Future therapies under investigation include:
- RNA interference
- Antisense oligonucleotides
- CRISPR-based approaches
Teaching Pearls
Pearl 1
Urinary symptoms may precede neurologic manifestations of NIID by many years.
Pearl 2
Persistent urinary dysfunction despite prostate surgery should prompt reconsideration of the diagnosis.
Pearl 3
Subclinical peripheral neuropathy is common in NIID.
Pearl 4
The corticomedullary DWI "lace sign" is one of the most valuable clues to diagnosis.
Pearl 5
Negative whole-exome sequencing does not exclude repeat expansion disorders.
Pearl 6
Targeted NOTCH2NLC testing should be considered when NIID is suspected.
Clinical Pitfalls
- Assuming all urinary retention in elderly men is due to BPH.
- Missing subtle cognitive decline.
- Failing to obtain brain MRI.
- Overreliance on whole-exome sequencing.
- Not considering repeat expansion disorders.
Board-Style Questions
Question 1
An elderly patient develops years of unexplained urinary retention followed by cognitive decline. MRI demonstrates corticomedullary junction hyperintensity on diffusion-weighted imaging. Which diagnosis is most likely?

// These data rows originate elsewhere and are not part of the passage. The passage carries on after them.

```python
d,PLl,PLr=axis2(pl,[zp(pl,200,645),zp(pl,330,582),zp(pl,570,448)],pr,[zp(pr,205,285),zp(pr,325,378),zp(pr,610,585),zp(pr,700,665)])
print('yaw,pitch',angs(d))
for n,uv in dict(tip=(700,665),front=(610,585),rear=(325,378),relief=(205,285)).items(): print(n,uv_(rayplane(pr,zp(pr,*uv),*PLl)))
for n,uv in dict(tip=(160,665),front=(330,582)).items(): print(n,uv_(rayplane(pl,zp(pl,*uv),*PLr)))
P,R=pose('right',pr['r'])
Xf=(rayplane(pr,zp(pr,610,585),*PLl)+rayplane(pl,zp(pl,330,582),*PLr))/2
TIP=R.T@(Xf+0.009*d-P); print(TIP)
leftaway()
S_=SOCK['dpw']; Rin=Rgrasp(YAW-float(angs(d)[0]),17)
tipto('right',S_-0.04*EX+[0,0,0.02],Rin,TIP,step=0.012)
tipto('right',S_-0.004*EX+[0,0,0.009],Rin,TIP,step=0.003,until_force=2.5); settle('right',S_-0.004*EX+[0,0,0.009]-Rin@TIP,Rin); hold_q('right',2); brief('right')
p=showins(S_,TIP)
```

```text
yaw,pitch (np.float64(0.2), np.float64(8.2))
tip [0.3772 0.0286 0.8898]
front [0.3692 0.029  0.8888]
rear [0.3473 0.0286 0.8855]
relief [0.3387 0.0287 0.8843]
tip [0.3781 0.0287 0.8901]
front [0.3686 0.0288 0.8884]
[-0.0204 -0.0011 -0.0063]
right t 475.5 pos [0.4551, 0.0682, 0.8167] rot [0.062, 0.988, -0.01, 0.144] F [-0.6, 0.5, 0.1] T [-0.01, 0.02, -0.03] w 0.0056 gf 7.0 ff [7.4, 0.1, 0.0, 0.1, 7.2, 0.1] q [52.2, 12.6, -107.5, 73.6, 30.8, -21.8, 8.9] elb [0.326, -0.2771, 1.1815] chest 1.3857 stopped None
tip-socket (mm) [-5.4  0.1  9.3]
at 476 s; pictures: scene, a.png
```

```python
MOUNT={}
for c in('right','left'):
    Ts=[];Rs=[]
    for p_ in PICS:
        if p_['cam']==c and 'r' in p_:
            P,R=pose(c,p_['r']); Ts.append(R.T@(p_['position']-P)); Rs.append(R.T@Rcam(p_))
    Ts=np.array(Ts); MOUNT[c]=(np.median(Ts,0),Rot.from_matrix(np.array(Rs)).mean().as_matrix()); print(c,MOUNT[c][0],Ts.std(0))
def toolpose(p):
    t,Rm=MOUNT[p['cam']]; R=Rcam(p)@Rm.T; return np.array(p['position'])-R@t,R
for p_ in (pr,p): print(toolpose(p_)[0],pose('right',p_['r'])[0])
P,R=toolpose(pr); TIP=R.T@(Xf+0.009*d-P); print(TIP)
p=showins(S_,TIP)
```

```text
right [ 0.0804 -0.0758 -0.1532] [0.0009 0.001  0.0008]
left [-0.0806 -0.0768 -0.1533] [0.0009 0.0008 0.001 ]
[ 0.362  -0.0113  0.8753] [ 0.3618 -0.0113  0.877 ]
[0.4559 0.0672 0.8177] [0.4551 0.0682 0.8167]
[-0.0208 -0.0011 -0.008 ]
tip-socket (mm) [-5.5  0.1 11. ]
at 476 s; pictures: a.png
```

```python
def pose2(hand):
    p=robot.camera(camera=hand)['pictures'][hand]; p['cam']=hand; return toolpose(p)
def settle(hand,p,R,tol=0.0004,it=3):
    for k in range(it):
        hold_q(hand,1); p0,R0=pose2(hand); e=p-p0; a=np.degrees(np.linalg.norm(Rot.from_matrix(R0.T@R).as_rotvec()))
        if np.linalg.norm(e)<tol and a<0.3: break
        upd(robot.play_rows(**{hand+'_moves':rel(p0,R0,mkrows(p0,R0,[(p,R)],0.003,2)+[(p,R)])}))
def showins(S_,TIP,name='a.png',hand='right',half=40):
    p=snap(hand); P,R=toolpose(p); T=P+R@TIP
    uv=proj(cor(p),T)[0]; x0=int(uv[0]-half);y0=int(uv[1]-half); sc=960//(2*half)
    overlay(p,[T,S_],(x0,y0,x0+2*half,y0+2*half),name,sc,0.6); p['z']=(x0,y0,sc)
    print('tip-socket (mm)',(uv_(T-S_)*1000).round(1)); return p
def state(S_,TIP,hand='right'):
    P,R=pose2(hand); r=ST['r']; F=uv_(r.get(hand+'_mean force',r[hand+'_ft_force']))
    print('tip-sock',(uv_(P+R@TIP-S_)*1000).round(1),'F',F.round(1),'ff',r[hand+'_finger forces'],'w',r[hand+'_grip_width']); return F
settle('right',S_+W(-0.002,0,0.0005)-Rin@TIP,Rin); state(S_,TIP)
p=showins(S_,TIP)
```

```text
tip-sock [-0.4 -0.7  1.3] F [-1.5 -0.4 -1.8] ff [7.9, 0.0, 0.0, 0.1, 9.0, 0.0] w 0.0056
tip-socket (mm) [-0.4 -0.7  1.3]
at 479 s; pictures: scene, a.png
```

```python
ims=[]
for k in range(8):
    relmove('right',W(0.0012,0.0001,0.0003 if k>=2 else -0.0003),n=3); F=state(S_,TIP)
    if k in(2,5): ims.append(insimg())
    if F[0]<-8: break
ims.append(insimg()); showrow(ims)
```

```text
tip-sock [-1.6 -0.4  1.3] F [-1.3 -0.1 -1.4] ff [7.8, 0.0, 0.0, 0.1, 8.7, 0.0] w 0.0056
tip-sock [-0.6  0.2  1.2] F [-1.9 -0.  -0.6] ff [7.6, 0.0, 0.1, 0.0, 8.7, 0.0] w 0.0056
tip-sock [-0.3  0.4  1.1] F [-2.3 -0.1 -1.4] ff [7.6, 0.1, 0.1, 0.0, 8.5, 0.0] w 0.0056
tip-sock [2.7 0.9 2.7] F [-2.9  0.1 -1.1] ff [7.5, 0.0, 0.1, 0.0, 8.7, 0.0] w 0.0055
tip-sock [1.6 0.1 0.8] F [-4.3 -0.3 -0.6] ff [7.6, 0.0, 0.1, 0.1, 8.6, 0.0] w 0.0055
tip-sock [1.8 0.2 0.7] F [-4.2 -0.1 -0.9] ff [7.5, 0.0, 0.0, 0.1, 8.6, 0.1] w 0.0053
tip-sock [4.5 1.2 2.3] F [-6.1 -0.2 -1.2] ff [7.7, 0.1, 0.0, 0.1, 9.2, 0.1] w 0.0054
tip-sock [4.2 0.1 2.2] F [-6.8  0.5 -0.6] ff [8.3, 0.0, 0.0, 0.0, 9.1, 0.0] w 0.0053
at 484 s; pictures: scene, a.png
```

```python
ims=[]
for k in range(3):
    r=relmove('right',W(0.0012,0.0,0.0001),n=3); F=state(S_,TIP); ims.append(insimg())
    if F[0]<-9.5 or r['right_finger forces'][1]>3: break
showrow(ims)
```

A. Multiple system atrophy
B. Alzheimer disease
C. Neuronal intranuclear inclusion disease
D. Progressive supranuclear palsy
E. Normal-pressure hydrocephalus
Answer
C. Neuronal intranuclear inclusion disease
Explanation: The "lace sign" on DWI together with autonomic dysfunction and cognitive impairment is highly characteristic of NIID.
Question 2
Which genetic abnormality causes most adult-onset NIID?
A. C9orf72 expansion
B. NOTCH2NLC GGC repeat expansion
C. HTT CAG repeat expansion
D. SNCA duplication
E. MAPT mutation
Answer
B. NOTCH2NLC GGC repeat expansion
Explanation: Expansion of GGC repeats in the 5′ untranslated region of NOTCH2NLC is the major genetic cause of NIID.
Question 3
Which MRI finding is most characteristic of NIID?
A. Dawson fingers
B. Midbrain hummingbird sign
C. Lace sign at the corticomedullary junction
D. Pulvinar sign
E. Hot-cross-bun sign
Answer
C. Lace sign at the corticomedullary junction
Explanation: Curvilinear DWI hyperintensity at the corticomedullary junction is a classic radiographic hallmark.
Question 4
Which test may fail to detect NIID?
A. Repeat-primed PCR
B. Amplicon-length PCR
C. Targeted NOTCH2NLC analysis
D. Whole-exome sequencing
E. Skin biopsy
Answer
D. Whole-exome sequencing
Explanation: Standard WES may not adequately evaluate repeat expansions within noncoding regions.
Question 5
The most important lesson from this case is:
A. Prostate enlargement always explains urinary retention.
B. NIID should only be considered after gait impairment develops.
C. Autonomic dysfunction can be the earliest manifestation of NIID.
D. Whole-exome sequencing excludes repeat expansion disorders.
E. Peripheral neuropathy is uncommon in NIID.
Answer
C. Autonomic dysfunction can be the earliest manifestation of NIID.
Explanation: This case demonstrated isolated overflow incontinence for eight years before the diagnosis of NIID, emphasizing the need to recognize autonomic symptoms as an early manifestation.
Take-Home Message
When urinary dysfunction appears disproportionate to urologic disease, especially when accompanied by cognitive decline or subtle neurologic findings, clinicians should broaden the differential beyond the genitourinary tract. In NIID, autonomic symptoms may precede overt neurologic manifestations by years, and the combination of the MRI "lace sign" with targeted NOTCH2NLC testing can establish the diagnosis long before the full syndrome becomes apparent.